One year, D. B. and his kids were invited to the Gathering. We were catching up on our lives, when D. said he had found out I was well known in Elko. He said they’d eaten at a popular restaurant the night before, and he had ask their waitress if she knew me, to which she said she did. He said he guessed she knew I was a little light in the loafers. (not that there’s any wrong with that). She said, “But he has all those kids,” to which D. lifted eyebrows and kinda shrugged and shook his head. I, to say the least, was embarrassed and a somewhat upset with him.

I was entrusted that year to produce a night show on which D. and his two kids were to play. I had it staged to where when one act was done, I would signal via headset to the lighting people, and they would turn the spots off on the act that had finished while turning the spots on the new act. It had gone well for three acts, the next act being D. and kids. The light went down on the previous act and D. was prepared and waiting on his light cue. I held the light off, and off, and still off, until I saw them getting nervous.
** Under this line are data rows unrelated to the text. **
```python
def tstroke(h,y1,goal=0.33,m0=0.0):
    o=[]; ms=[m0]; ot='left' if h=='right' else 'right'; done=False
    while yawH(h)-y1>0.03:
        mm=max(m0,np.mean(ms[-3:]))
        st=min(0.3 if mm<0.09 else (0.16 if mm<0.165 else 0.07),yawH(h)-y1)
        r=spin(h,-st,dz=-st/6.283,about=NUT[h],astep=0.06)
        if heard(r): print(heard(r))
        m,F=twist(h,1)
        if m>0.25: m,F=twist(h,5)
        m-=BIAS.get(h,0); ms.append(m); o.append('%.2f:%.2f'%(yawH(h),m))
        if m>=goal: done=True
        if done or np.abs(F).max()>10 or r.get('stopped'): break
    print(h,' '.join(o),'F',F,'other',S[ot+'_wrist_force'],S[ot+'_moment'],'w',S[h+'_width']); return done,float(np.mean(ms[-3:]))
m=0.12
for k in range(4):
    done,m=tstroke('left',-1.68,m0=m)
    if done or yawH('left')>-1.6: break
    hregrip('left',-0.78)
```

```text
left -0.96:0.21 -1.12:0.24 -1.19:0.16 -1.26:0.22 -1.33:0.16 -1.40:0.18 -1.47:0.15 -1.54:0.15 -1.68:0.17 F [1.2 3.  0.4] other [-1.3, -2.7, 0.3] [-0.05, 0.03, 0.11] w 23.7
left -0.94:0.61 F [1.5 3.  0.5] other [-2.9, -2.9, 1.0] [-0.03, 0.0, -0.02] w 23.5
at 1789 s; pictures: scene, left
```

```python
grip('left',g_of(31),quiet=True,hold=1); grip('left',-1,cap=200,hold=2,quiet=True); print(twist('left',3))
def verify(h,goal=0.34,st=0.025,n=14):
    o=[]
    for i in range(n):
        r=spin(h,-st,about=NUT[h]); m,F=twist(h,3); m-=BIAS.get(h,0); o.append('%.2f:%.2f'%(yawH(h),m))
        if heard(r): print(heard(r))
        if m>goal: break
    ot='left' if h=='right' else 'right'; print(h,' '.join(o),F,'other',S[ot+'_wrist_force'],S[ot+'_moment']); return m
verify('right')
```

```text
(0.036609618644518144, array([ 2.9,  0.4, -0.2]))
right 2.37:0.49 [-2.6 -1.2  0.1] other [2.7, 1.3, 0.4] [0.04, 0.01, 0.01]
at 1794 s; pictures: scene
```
They looked at each other and shrugged in question. Still off. The lighting crew was frantically asking why I was taking so long on the cue. Still off. D. and kids were in the dark. They were going to leave the stage. D. started to take his guitar off and had his strap over his head while stepping away from his mic. I called for the lights to be turned on. D. had a deer in the headlights look. They all had to compose themselves and get back in place.

They did a great set. After the show D. said he hadn’t had a sauna-sweating moment like that since he got caught in the closet as a boy. I didn’t know what he meant.

I looked a D. and said, “Really, you thought you’d come to my hometown and disparage my name with no repercussions?”

The crowd had been patient, the lighting crew had been frantic, the staff was miffed, and the other entertainers perplexed, but a prank supersedes everyone else’s time and worry, right? That’s why I’m not much of a prankster.